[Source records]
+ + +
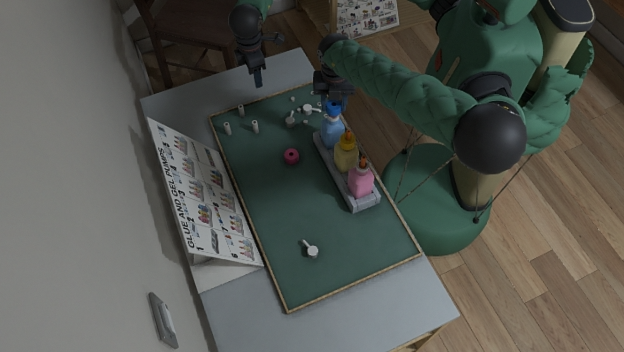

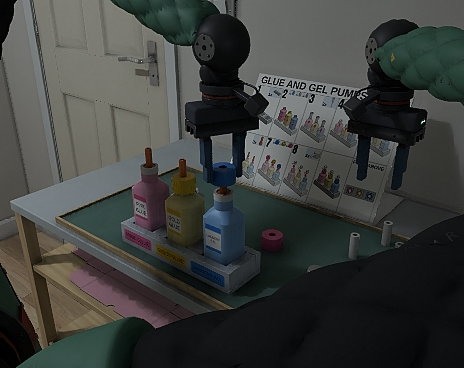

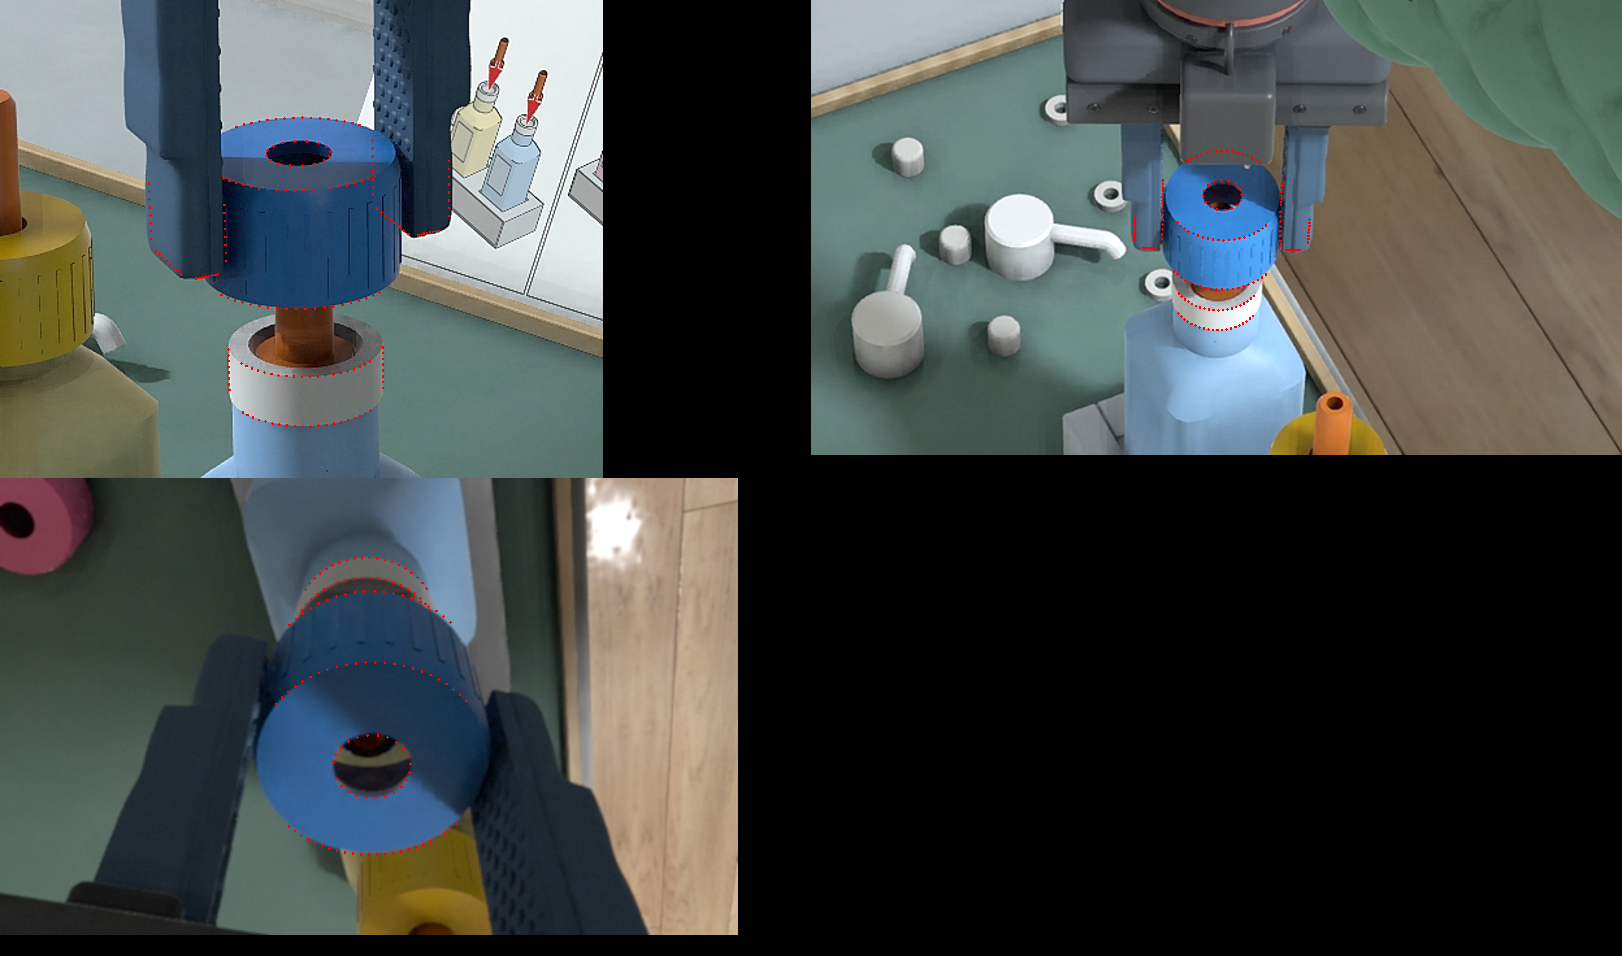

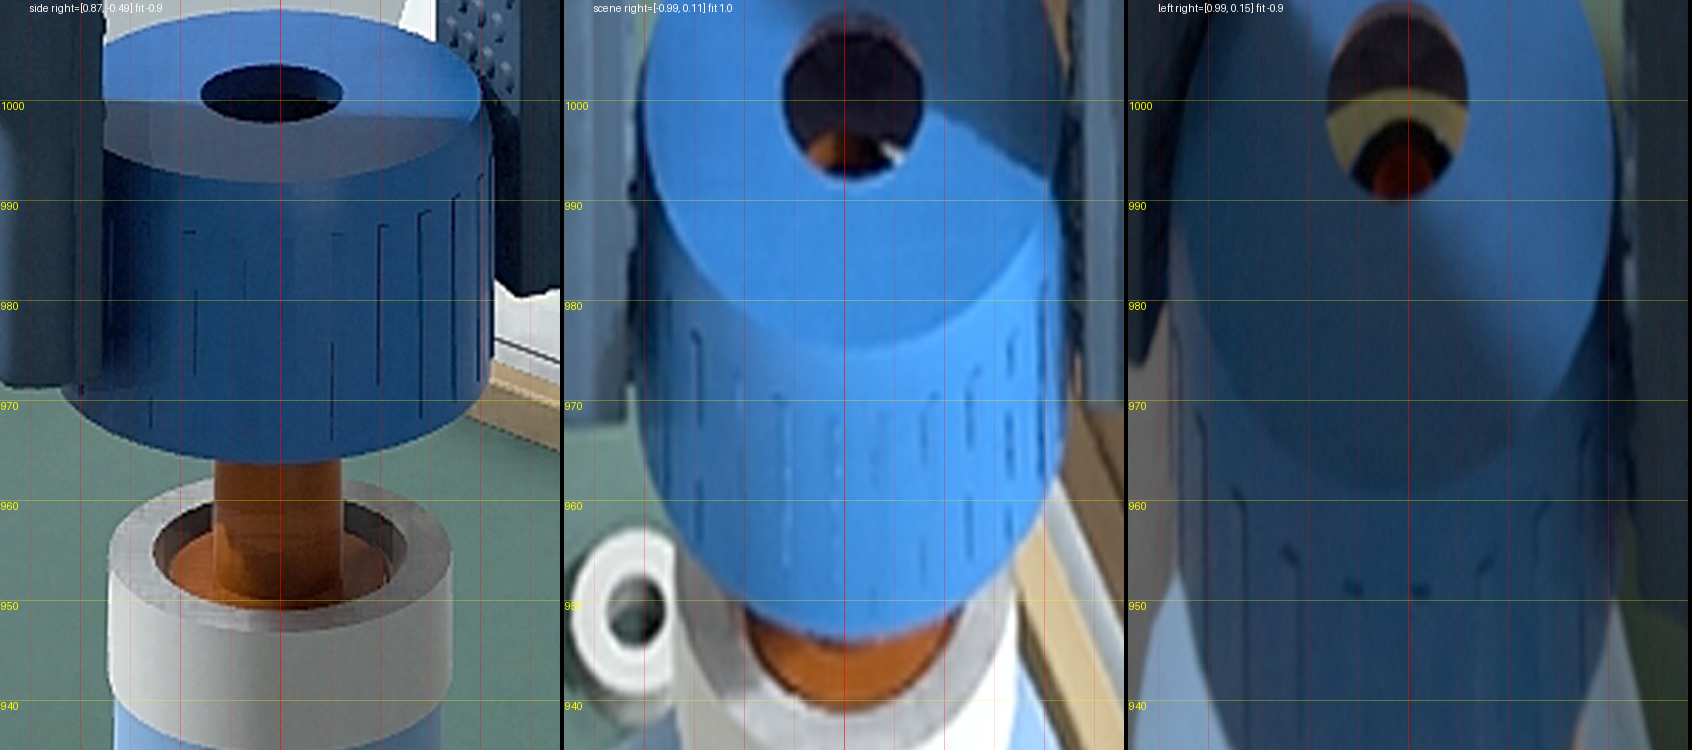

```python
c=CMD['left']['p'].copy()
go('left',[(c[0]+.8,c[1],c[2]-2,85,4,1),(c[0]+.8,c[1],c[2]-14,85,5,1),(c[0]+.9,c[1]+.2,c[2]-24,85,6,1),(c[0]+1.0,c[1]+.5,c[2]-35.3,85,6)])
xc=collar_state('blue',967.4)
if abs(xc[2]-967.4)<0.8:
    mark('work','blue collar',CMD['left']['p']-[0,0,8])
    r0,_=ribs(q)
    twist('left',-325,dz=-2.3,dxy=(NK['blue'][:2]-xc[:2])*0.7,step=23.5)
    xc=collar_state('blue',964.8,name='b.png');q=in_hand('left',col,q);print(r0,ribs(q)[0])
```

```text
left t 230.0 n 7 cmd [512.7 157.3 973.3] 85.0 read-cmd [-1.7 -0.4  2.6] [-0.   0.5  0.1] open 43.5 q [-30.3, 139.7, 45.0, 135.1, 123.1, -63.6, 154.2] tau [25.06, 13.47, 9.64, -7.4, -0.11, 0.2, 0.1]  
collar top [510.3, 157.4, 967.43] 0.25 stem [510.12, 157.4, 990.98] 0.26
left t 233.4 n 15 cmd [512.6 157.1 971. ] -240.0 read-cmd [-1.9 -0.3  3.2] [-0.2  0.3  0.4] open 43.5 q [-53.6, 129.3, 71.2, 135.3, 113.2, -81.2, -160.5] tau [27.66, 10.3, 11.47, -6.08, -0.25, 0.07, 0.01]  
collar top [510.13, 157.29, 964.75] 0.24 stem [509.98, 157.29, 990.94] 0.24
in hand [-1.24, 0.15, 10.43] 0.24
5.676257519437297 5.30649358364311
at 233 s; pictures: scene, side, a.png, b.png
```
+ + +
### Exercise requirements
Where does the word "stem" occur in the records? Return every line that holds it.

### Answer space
collar top [510.3, 157.4, 967.43] 0.25 stem [510.12, 157.4, 990.98] 0.26
collar top [510.13, 157.29, 964.75] 0.24 stem [509.98, 157.29, 990.94] 0.24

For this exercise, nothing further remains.